The answer made the tight fist of fear in her stomach open up and spread to the tips of her toes.
Ivey fingered the soft bristles on his jawline and tucked a lock of his hair that had fallen over his eye. “I love you, and you love me. We can get past this.” Please, God, let us get past this. She’d never wanted anything more in her life. Another chance. Did anyone really get over their first love? She never had.
His eyes were wet, and she thought maybe she really would die right here and now because she’d done this. She’d caused him this pain.
He took her hand and kissed the back of it. “I don’t know. I need some time.”
Time. Right. Time away from her. She was familiar with that refrain. “Maybe I should go stay with Brooke.”
This was where he would protest, and let her stay here where maybe within the next day or so they’d be back in each other’s arms again.

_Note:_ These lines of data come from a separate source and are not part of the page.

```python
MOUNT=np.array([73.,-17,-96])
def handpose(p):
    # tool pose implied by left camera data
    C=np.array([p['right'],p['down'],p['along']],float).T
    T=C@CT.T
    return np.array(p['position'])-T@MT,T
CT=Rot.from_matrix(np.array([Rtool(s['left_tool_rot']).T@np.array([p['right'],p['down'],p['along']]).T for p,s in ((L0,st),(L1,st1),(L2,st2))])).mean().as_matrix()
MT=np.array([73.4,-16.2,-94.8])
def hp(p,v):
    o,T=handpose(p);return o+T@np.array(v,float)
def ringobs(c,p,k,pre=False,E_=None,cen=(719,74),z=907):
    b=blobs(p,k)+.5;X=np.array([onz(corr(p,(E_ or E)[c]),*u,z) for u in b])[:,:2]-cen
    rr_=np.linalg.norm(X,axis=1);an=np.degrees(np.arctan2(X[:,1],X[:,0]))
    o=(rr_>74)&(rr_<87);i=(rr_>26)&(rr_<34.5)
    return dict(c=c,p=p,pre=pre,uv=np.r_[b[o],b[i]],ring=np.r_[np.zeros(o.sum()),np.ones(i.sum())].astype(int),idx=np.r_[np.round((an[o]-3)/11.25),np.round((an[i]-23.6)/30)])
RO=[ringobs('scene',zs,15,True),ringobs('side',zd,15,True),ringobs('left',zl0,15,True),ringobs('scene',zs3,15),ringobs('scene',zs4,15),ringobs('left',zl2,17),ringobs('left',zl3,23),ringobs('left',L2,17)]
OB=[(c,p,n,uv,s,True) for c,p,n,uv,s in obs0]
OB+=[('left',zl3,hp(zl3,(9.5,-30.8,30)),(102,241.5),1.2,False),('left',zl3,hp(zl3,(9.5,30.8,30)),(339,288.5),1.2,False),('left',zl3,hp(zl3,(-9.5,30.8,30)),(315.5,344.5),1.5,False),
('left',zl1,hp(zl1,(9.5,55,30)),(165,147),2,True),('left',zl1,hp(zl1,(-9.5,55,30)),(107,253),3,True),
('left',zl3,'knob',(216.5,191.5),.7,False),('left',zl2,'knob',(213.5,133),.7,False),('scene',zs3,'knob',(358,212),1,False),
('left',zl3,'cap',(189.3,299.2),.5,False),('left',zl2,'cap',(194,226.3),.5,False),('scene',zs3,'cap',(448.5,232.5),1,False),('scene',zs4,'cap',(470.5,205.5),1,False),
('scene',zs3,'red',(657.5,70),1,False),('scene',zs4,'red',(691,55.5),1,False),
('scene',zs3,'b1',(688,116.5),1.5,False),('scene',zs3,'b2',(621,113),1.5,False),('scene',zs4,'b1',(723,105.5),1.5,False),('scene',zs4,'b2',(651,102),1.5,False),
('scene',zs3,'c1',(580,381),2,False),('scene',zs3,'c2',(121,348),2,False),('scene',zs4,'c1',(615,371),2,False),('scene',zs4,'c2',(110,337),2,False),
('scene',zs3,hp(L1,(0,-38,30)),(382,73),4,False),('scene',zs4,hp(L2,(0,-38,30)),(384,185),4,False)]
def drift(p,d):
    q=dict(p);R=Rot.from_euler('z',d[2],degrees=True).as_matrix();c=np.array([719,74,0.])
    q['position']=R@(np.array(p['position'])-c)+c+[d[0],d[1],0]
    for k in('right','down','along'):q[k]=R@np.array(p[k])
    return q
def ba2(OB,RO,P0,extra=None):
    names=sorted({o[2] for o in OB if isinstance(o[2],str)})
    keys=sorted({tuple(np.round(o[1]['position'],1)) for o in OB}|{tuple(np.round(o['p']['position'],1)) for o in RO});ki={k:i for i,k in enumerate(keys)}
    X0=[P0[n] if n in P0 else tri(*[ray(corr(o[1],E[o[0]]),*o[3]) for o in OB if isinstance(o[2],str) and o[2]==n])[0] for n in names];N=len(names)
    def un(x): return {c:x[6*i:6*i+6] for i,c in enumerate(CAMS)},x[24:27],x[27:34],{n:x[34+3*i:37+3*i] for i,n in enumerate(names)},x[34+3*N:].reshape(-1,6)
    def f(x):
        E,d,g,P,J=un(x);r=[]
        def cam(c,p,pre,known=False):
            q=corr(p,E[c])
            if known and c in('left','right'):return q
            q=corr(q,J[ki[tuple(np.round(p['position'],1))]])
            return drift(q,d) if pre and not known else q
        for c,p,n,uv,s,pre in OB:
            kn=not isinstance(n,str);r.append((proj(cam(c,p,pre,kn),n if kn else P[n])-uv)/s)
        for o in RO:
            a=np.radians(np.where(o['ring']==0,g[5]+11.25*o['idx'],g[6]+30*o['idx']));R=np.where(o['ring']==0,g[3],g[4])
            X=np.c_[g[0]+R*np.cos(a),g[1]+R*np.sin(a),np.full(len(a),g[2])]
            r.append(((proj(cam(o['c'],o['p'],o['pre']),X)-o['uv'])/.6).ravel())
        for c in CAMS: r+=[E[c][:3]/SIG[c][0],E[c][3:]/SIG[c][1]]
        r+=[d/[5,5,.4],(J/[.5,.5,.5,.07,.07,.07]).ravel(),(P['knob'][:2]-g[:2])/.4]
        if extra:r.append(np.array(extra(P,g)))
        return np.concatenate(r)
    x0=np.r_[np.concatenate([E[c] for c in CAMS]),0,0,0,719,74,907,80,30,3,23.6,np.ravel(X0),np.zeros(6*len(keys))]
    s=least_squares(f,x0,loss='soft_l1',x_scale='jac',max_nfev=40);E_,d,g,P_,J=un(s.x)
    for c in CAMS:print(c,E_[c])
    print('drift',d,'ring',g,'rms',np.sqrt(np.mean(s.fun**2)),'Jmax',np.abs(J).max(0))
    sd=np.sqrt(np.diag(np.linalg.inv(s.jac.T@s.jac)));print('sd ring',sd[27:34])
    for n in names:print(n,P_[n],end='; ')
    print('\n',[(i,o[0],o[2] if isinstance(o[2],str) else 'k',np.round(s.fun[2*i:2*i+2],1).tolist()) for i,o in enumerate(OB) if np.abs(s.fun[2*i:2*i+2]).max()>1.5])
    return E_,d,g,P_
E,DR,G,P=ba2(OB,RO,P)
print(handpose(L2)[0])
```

But he only gazed at her with red-rimmed eyes and said, “Maybe you should.”
* * *
Ivey and Brooke hadn’t tripped over each other yet, but they had bumped into each other several times over the past week. Hard not to in a nine-hundred-square-foot cottage.
Even so, Brooke wouldn’t hear of any other arrangement.
“This is temporary, because you two will be back together in no time,” Brooke said as they stood hip to hip in what passed as the kitchen.
“Do
n’t be so sure. You might be stuck with me, and rentals don’t come up every day.”
“You’re telling me. I’ve wanted to get out of this place for years. I’ve got enough money saved up and no place to rent. But I’ve got my eye on Mrs. McCreety’s place. She’s ninety. How much longer can she last?”
“Brooke!” Was that what it had come to? Wishing people dead?
Brooke only shrugged. “The thing to do is buy land. One of these days I’ll get my hands on some of it.”
Everybody had to have a dream. Ivey had received part of her dream a few days ago when Lillian phoned with the job offer. She’d start next month, working in the women’s center. One of her proudest achievements, and she wasn’t sure why it didn’t feel like enough.
Now, the tears—she’d shed enough of those. It had been a week of staying in, feeling sorry for herself, and waiting for a phone call. But she was all done with pathetic and ready at the very least to go to lunch and maybe for a little retail therapy.
Brooke drove, since she had a nice BMW company car and Ivey had still to go car shopping. Brooke cruised down Main Street. For a Saturday in the middle of the day, it wasn’t all that busy. Then again the grape harvest had come and gone, and summer and tourist season were about to close up shop.
“Where to?” Brooke asked. “Anywhere. It’s my treat.”
“Anywhere but Mama’s Diner.” Ivey might run into Jeff there, and she wasn’t ready. She’d need to be ready by next month when she started her job at the hospital, but by then, well, she didn’t know what she would do, but she’d figure something out.
“Let’s try Sweet Southern Buns. It’s brand new and I haven’t tried it yet.”
Ivey didn’t notice the ribbon until they were at the front door to the eatery. But right there, poised prominently on the front door—a beautiful and large pink ribbon. Clearly new and fresh, not an old faded one from the past.
“Oh no,” Ivey breathed, but Brooke pretty much pushed through the front door.
“Don’t worry, I’ll find out what this is all about,” Brooke said, waving to a petite young redhead.